I am curious if there is a way to invert the integral $$f(x)=\int_x^a \frac{g(t)}{\sqrt{t-x}}dt$$ to solve for g(x) when f(x) is a known function. The integral from x to a makes this problem seem a little awkward.
I have found that it is possible to invert equations of the form $$ f(x)=\int_0^x \frac{g(t)}{(x-t)^\alpha}dt$$ for $0<\alpha<1$ by using the abel transform, but I dont think this applies.

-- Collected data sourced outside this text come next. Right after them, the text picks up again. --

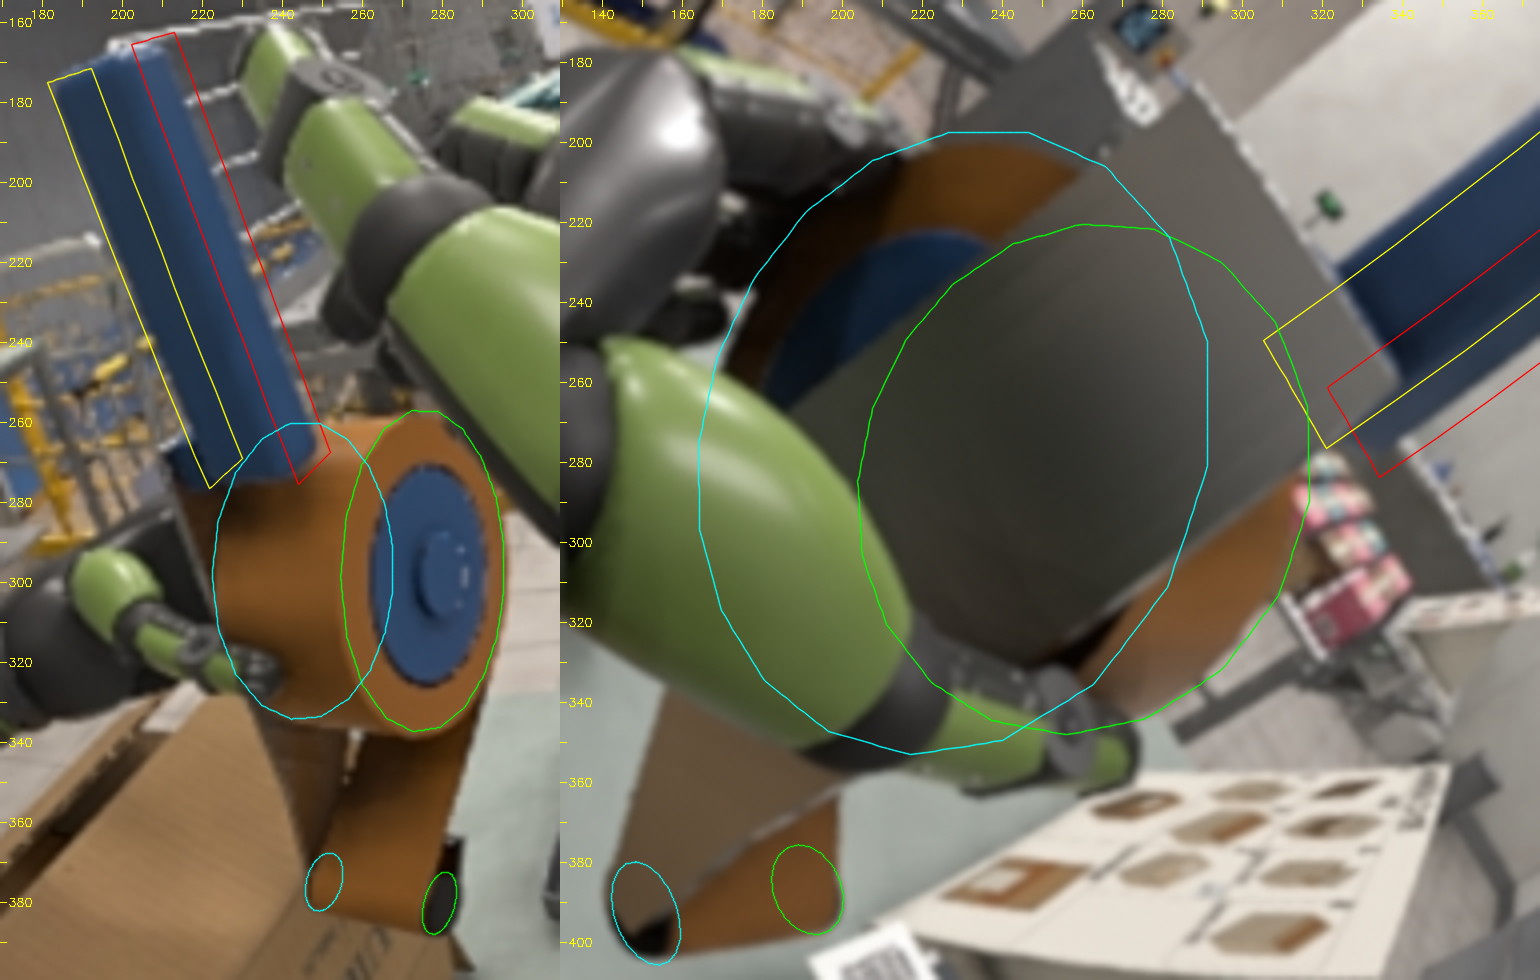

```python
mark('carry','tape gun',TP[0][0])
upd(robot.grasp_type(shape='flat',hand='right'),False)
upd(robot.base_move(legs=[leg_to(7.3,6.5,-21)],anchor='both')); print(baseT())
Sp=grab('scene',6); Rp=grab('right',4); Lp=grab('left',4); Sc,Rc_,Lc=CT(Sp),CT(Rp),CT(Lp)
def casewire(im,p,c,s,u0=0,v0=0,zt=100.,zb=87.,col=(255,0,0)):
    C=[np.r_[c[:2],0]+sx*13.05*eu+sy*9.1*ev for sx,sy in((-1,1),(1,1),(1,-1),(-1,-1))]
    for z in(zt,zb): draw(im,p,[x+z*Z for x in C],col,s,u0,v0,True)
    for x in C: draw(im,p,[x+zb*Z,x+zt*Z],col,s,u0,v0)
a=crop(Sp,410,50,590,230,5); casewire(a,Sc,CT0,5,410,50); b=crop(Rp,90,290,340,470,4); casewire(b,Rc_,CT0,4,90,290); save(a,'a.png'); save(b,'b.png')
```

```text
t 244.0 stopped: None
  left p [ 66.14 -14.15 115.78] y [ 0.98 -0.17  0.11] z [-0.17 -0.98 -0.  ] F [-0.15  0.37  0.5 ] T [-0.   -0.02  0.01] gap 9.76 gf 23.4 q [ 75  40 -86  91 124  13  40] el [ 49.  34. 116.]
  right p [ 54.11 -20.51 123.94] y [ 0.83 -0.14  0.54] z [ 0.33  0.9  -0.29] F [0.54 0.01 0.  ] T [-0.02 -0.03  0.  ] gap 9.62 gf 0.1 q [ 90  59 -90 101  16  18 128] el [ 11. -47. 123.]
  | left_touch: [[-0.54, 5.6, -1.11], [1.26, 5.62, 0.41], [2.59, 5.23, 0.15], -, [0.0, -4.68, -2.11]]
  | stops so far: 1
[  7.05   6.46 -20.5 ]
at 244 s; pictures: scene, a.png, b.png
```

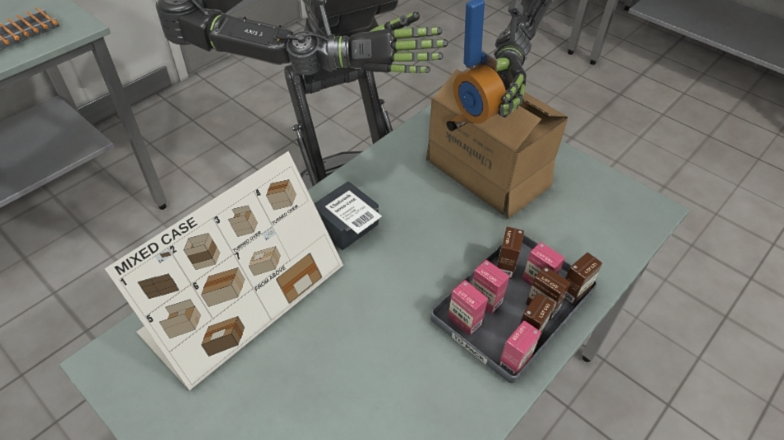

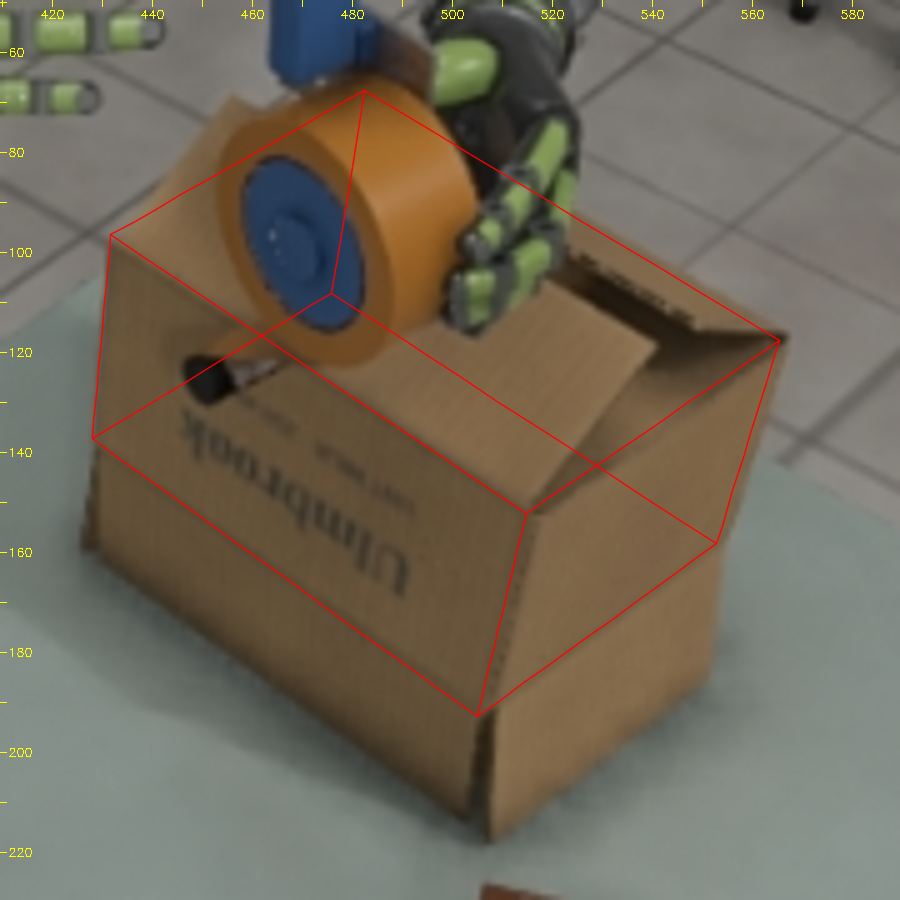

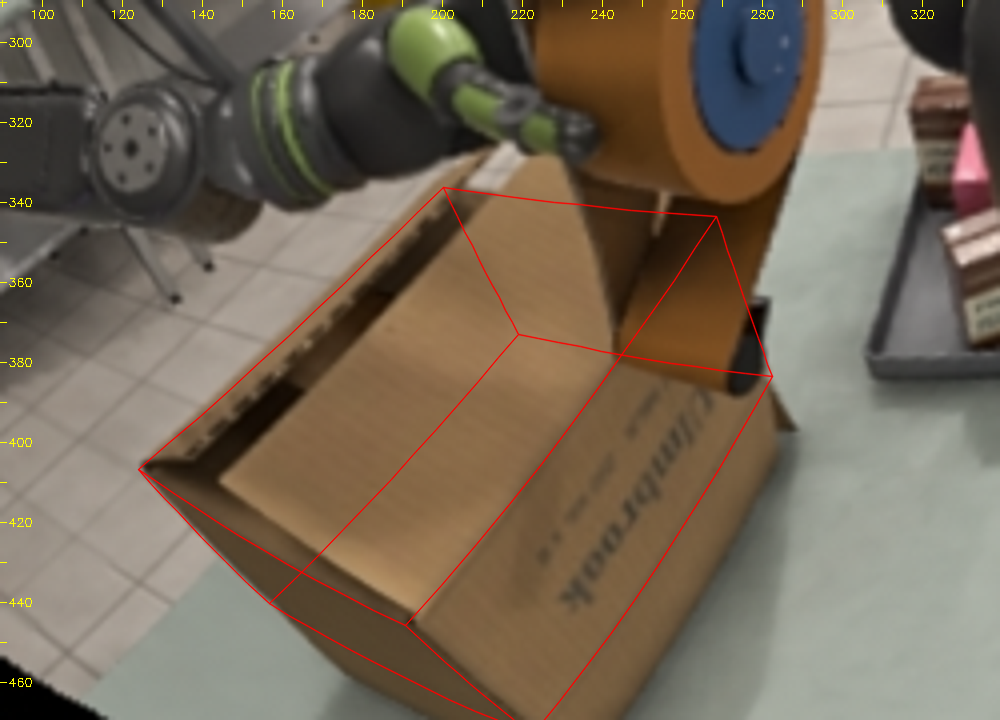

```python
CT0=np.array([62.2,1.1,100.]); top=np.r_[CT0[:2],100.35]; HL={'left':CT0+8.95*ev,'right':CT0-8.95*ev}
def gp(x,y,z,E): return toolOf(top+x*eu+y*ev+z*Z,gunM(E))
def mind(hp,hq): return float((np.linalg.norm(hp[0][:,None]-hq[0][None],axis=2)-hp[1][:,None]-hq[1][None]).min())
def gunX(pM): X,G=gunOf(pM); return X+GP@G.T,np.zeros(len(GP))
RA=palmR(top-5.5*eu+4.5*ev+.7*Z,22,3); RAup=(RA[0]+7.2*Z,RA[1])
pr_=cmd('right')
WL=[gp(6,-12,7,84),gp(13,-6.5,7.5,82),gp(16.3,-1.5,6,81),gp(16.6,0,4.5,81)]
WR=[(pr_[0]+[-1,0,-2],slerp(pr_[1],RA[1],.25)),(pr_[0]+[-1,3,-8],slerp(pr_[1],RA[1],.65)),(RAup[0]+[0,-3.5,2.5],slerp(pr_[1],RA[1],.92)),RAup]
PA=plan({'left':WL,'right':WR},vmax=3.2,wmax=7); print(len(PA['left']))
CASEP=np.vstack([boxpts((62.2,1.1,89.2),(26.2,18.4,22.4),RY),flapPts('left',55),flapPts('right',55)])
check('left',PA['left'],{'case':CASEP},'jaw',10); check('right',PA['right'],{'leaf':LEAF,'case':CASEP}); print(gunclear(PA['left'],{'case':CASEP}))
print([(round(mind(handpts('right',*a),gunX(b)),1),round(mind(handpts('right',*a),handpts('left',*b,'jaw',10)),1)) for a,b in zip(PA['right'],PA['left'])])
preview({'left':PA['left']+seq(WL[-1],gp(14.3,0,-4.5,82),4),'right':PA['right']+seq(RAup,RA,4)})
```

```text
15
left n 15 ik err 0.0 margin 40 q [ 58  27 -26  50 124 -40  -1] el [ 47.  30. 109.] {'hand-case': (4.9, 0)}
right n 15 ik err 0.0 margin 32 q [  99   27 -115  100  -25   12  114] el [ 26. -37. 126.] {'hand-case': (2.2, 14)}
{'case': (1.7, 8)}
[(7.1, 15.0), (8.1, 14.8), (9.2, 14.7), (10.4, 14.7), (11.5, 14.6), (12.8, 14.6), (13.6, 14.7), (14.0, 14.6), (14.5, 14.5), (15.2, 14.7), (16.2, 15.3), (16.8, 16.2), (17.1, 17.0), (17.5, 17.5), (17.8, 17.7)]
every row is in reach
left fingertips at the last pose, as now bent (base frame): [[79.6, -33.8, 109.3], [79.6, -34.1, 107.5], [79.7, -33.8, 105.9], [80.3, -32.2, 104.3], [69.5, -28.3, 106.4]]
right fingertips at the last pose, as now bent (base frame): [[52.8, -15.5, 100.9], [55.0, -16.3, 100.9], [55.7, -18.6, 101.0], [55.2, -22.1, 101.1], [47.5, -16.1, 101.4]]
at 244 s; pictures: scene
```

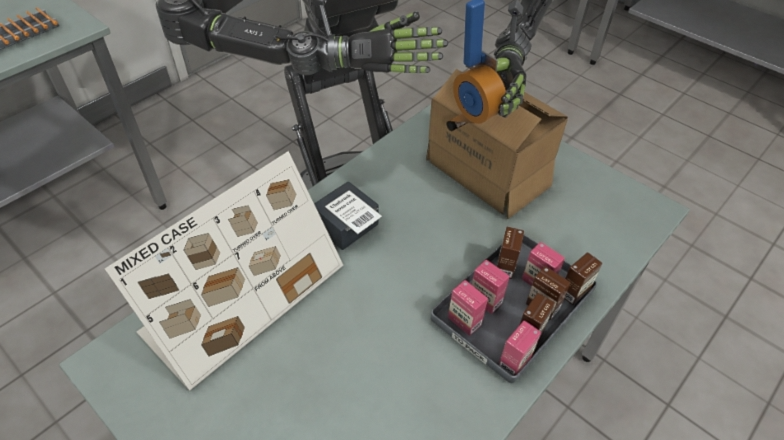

Define $L_\alpha$ by $$ (L_\alpha g)(x)=\int_0^x \frac{g(t)}{(x-t)^\alpha}\mathrm dt. $$ Then, using the change of variable $s=a-t$, one gets $$f(x)=\int_x^a \frac{g(t)}{\sqrt{t-x}}\mathrm dt=\int_0^{a-x} \frac{g(a-s)}{\sqrt{a-x-s}}\mathrm ds=(L_{1/2}h)(a-x),$$ where the function $h$ is defined by $h(t)=g(a-t)$ for every $t$. Thus, if one knows $f$ such that $$f(x)=\int_x^a \frac{g(t)}{\sqrt{t-x}}\mathrm dt$$ and if one can invert $L_{1/2}$, then one knows $h$ such that $(L_{1/2}h)(x)=f(a-x)$ hence one knows $g$ since $g(t)=h(a-t)$ for every $t$.